The Italian government is risking the wrath of the European Commission (EC) in agreeing to provide a €400 million ($440 million) bridge loan to struggling Alitalia after the airline failed to reach a bailout agreement with two potential investors by a Nov. 21 deadline. EC officials are in close contact with Rome concerning whether the proposed capital injection would run afoul of commission rules on state aid, European media report.
Italian state-run railway group Ferrovie dello Stato (FS) and Italian holding company Atlantia were unable to agree to terms demanded by the government as part of a €1 billion rescue scheme. As previously reported, FS has committed to a 40% stake and Atlantia to a 30% participation in the proposed deal.
U.S. major Delta Airlines continues to be committed to a €100 million investment in return for a 10% stake in a revitalized Alitalia. German airline Lufthansa is also interested but has insisted it will not take an equity stake in the resurrected carrier before it has gone through a complete restructuring. Lufthansa officials have been vocal in asserting that massive job cuts are a requirement for any potential investment in the carrier, if government officials choose the German carrier over Delta as a participant in the bailout.
Under EC state aid rules, loans are only permitted on terms that a private operator would have accepted under market conditions and provided that interventions do not confer an economic advantage on the beneficiary that is unavailable to rivals.
If Alitalia is unable to land further funds, the government may be forced to renationalize the carrier and pare the large workforce to make investment in Alitalia more attractive before putting the carrier back on the block. Such a move would draw the ire of unions that already are pressuring the government to make a deal that guarantees employment to the carrier’s workforce. Stefano Patuanelli, Italy’s economic development minister, stressed in a Nov. 20 interview with CNBC that terms of any agreement to reboot the carrier need to take job retention into account.

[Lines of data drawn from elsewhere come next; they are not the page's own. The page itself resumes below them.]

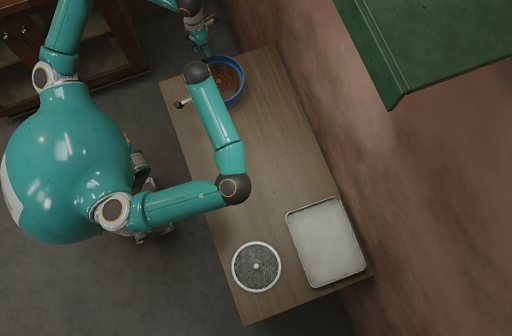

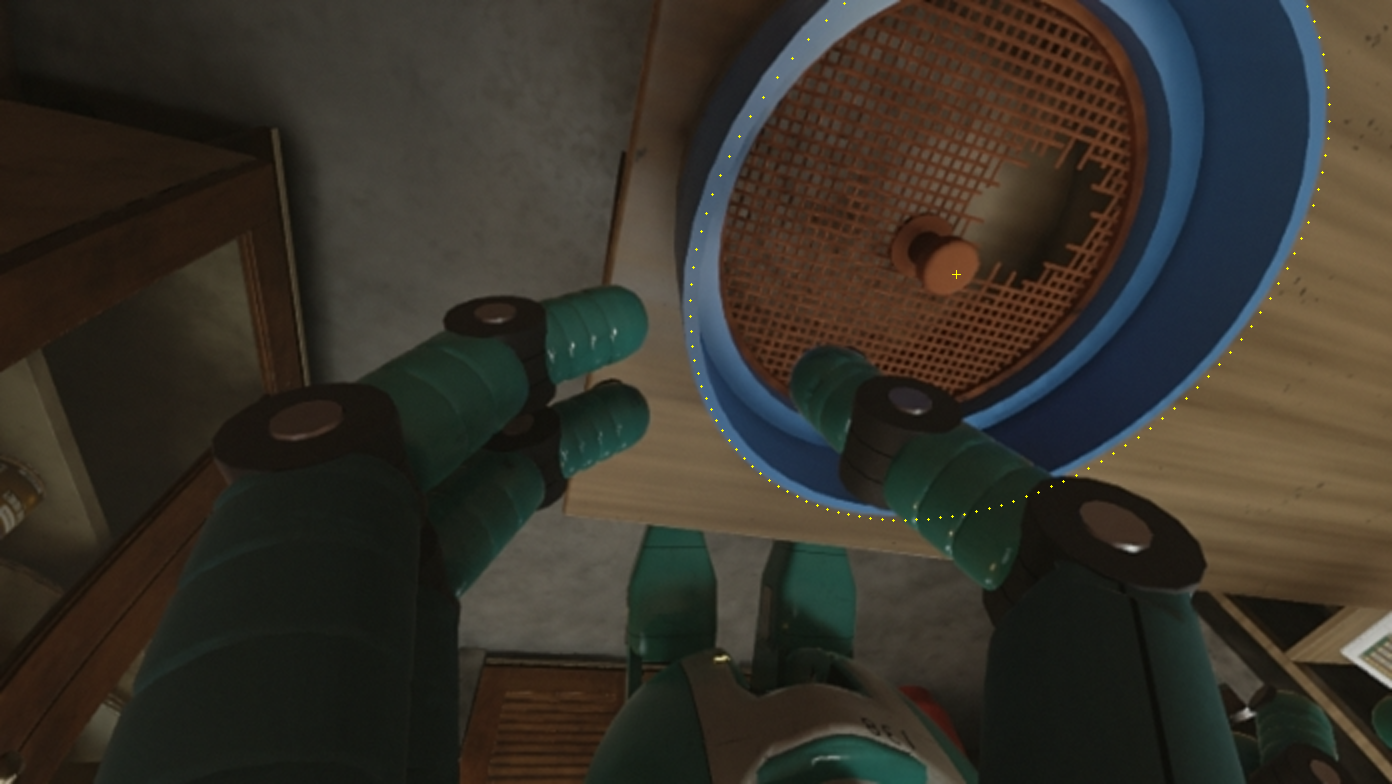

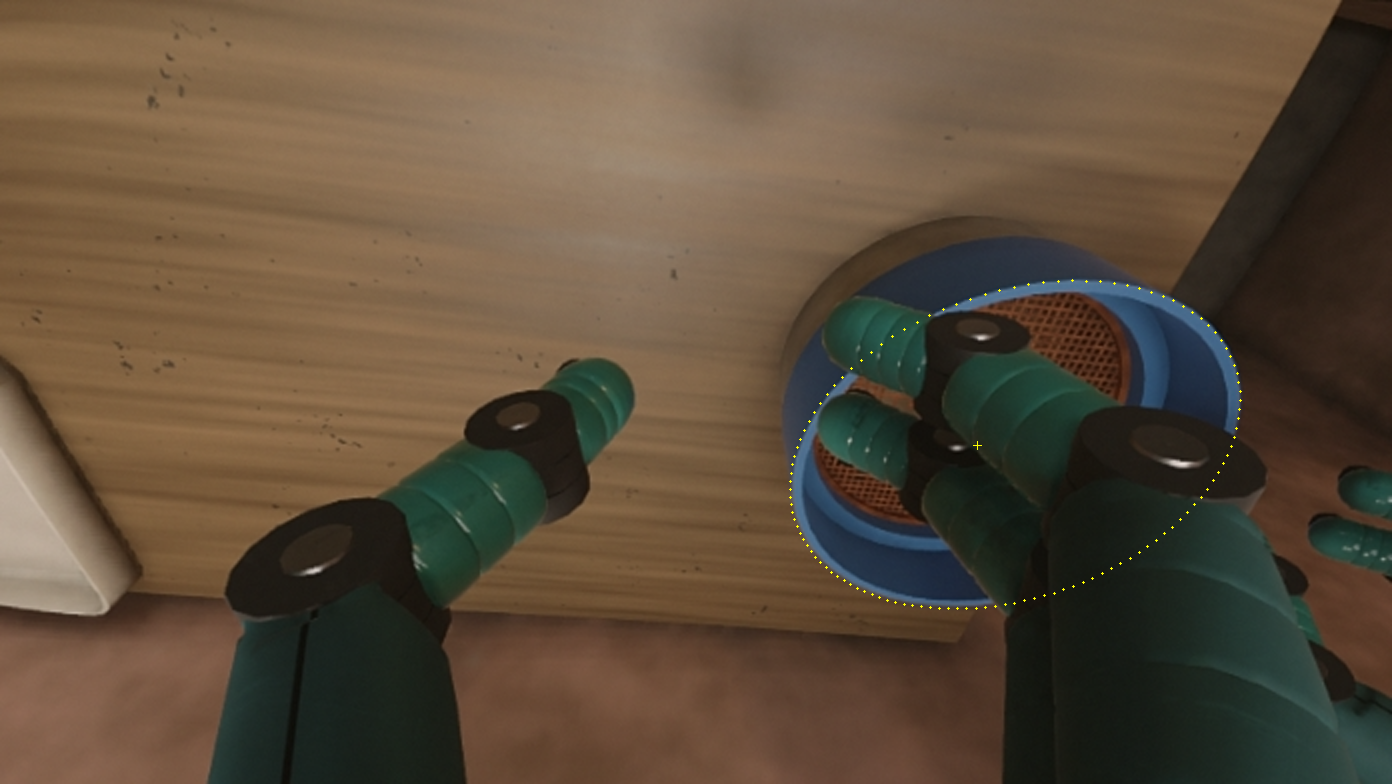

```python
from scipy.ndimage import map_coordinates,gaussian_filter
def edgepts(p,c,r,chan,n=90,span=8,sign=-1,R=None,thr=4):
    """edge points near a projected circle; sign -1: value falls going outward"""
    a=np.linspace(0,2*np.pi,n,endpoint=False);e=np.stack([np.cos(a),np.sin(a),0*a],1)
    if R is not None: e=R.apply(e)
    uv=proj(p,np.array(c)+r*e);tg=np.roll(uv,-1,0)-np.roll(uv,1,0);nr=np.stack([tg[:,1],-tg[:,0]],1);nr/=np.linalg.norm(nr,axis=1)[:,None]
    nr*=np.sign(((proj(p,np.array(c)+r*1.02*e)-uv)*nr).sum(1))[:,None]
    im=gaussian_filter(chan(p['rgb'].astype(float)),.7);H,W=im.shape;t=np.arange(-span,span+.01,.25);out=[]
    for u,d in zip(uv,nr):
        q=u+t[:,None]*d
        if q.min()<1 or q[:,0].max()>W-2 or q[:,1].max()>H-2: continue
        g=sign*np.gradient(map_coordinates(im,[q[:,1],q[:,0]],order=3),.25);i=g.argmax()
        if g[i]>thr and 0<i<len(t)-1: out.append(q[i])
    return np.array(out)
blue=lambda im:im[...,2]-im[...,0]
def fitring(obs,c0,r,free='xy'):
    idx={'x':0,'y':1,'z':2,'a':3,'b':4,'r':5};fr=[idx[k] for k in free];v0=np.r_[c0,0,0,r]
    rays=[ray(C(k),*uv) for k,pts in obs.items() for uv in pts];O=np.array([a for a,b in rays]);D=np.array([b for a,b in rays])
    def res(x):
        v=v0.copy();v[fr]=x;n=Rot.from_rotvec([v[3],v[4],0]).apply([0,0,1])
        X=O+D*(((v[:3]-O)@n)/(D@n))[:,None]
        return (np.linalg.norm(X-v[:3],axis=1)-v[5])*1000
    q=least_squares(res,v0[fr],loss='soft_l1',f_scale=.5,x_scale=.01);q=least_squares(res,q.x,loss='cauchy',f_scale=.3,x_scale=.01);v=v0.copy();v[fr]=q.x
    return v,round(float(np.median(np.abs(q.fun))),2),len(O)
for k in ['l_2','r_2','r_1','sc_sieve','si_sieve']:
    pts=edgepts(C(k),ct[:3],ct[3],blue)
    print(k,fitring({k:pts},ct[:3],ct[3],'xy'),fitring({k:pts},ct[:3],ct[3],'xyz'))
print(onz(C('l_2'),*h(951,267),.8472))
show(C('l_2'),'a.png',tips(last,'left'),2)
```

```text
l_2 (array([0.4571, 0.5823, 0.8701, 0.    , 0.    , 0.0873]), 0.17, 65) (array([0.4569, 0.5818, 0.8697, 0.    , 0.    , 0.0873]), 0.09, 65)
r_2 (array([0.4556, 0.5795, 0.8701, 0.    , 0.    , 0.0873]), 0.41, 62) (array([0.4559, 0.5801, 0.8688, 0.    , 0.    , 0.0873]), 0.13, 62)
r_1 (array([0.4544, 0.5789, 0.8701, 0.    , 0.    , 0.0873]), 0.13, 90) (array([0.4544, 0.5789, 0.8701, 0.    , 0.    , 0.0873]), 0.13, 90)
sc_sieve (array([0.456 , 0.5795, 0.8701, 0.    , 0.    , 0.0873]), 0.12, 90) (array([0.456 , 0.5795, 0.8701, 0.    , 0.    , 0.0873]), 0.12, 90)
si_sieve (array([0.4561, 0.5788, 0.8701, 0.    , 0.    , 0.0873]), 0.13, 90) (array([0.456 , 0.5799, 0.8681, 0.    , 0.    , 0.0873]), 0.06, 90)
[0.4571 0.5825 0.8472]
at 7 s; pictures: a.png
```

Alitalia is losing an estimated €700,000 per day and is expected to burn through cash reserves by year-end. The carrier already has tapped Rome for a €900 million bridge loan to remain aloft and has neither repaid the loan nor the attached €150 million interest. Alitalia was placed under extraordinary administration under Italian bankruptcy law in early May 2017.
Following a number of complaints by rival carriers charging that the loan was incompatible with state aid rules under the EC’s rescue and restructuring aid guidelines, the commission in January 2018 opened an in-depth investigation to assess whether Italy’s €900 million bridge loan constitutes state aid. To provide financing for Alitalia during the administration period, the Italian government granted a €600 million bridge loan to Alitalia in May 2017; in October 2017, the loan was increased by €300 million.
The commission also expressed concern that the loan’s term, extending from May 2017 until at least December 2018, exceeded the maximum duration of six months allowed for a rescue loan under the guidelines.
Adding to the fray, the U.S. Department of Transportation has approved a joint venture that includes Delta, Air France-KLM and Virgin Atlantic that is exclusive of Alitalia in light of the current disarray.